J.L.Borges, Inquisiciones, 1925

 

 

CRÉDITOS (poema /voz / música):

 

1. Prólogo “Borges y yo” / Manuel Alcaine / Kronos Quartet, Astor Piazzola – Five Tango Sensations
2. Manuscrito en libro de Joseph Conrad / Lola Orti /Kronos Quartet, Astor Piazzola – Five Tango Sensations
3. Poema de los dones / Néstor Barreto / Kronos Quartet, Astor Piazzola – Five Tango Sensations
4. El reloj de arena / Elena Parra /Kronos Quartet, Astor Piazzola – Five Tango Sensations
5. Ajedrez / Pepi Vargas / Kronos Quartet, Astor Piazzola – Five Tango Sensations
6. El otro tigre / María José Sampietro / Kronos Quartet, Astor Piazzola – Five Tango Sensations
7. Arte poética / Pepi Vargas /Kronos Quartet, Astor Piazzola – Five Tango Sensations
8. Límites / Elena Parra /Kronos Quartet, Astor Piazzola – Five Tango Sensations
9. El tango / María José Sampietro / Kronos Quartet, Astor Piazzola – Five Tango Sensations
10. El instante / Lola Orti /Kronos Quartet, Astor Piazzola – Five Tango Sensations
11. España / Néstor Barreto /Kronos Quartet, Astor Piazzola – Five Tango Sensations

 

 

Textos:

 

Borges y yo

 

Al otro, a Borges, es a quien le ocurren las cosas. Yo camino por Buenos Aires y me demoro, acaso ya mecánicamente, para mirar el arco de un zaguán y la puerta cancel; de Borges tengo noticias por el correo y veo su nombre en una terna de profesores o en un diccionario biográfico. Me gustan los relojes de arena, los mapas, la tipografía del siglo XVII, las etimologías, el sabor del café y la prosa de Stevenson; el otro comparte esas preferencias, pero de un modo vanidoso que las convierte en atributos de un actor. Sería exagerado afirmar que nuestra relación es hostil; yo vivo, yo me dejo vivir para que Borges pueda tramar su literatura y esa literatura me justifica. Nada me cuesta confesar que ha logrado ciertas páginas válidas, pero esas páginas no me pueden salvar, quizá porque lo bueno ya no es de nadie, ni siquiera del otro, sino del lenguaje o la tradición. Por lo demás, yo estoy destinado a perderme, definitivamente, y solo algún instante de mí podrá sobrevivir en el otro. Poco a poco voy cediéndole todo, aunque me consta su perversa costumbre de falsear y magnificar. Spinoza entendió que todas las cosas quieren perseverar en su ser; la piedra eternamente quiere ser piedra y el tigre un tigre. Yo he de quedar en Borges, no en mí (si es que alguien soy), pero me reconozco menos en sus libros que en muchos otros o que en el laborioso rasgueo de una guitarra. Hace años yo traté de librarme de él y pasé de las mitologías del arrabal a los juegos con el tiempo y con lo infinito, pero esos juegos son de Borges ahora y tendré que idear otras cosas. Así mi vida es una fuga y todo lo pierdo y todo es del olvido, o del otro. No sé cuál de los dos escribe esta página.

 

Manuscrito hallado en un libro de Joseph Conrad

 

En las trémulas tierras que exhalan el verano,

El día es invisible de puro blanco. El día

Es una estría cruel en la celosía,

Un fulgor en las costas y una fiebre en el llano.

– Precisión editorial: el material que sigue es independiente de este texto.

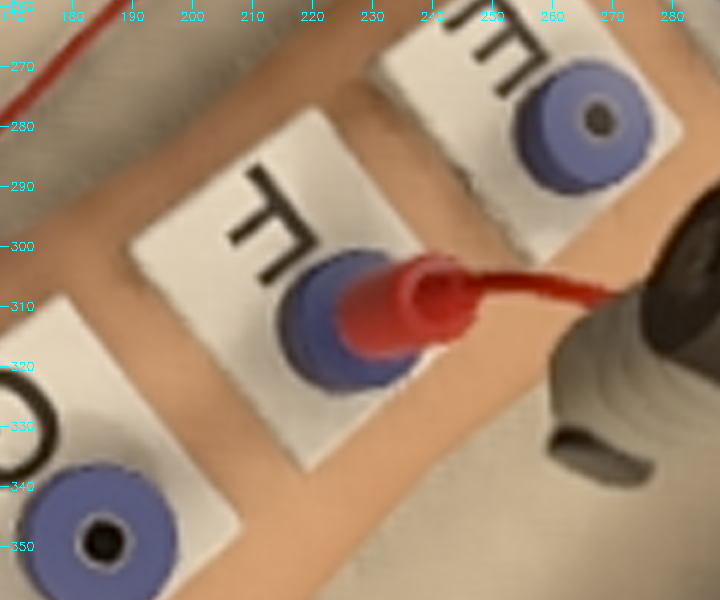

Pero la antigua noche es honda como un jarro

De agua cóncava. El agua se abre a infinitas huellas,

y en ociosas canoas, de cara a las estrellas,

El hombre mide el vago tiempo con el cigarro.

El humo desdibuja gris las constelaciones

Remotas. Lo inmediato pierde prehistoria y nombre.

El mundo es unas cuantas tiernas imprecisiones.

El río, el primer río. El hombre, el primer hombre.

 

Poema de los dones

 

Nadie rebaje a lágrima o reproche

esta declaración de la maestría

de Dios, que con magnífica ironía

me dio a la vez los libros y la noche.

De esta ciudad de libros hizo dueños

a unos ojos sin luz, que sólo pueden

leer en las bibliotecas de los sueños

los insensatos párrafos que ceden

las albas a su afán. En vano el día

les prodiga sus libros infinitos,

arduos como los arduos manuscritos

que perecieron en Alejandría.

De hambre y de sed (narra una historia griega)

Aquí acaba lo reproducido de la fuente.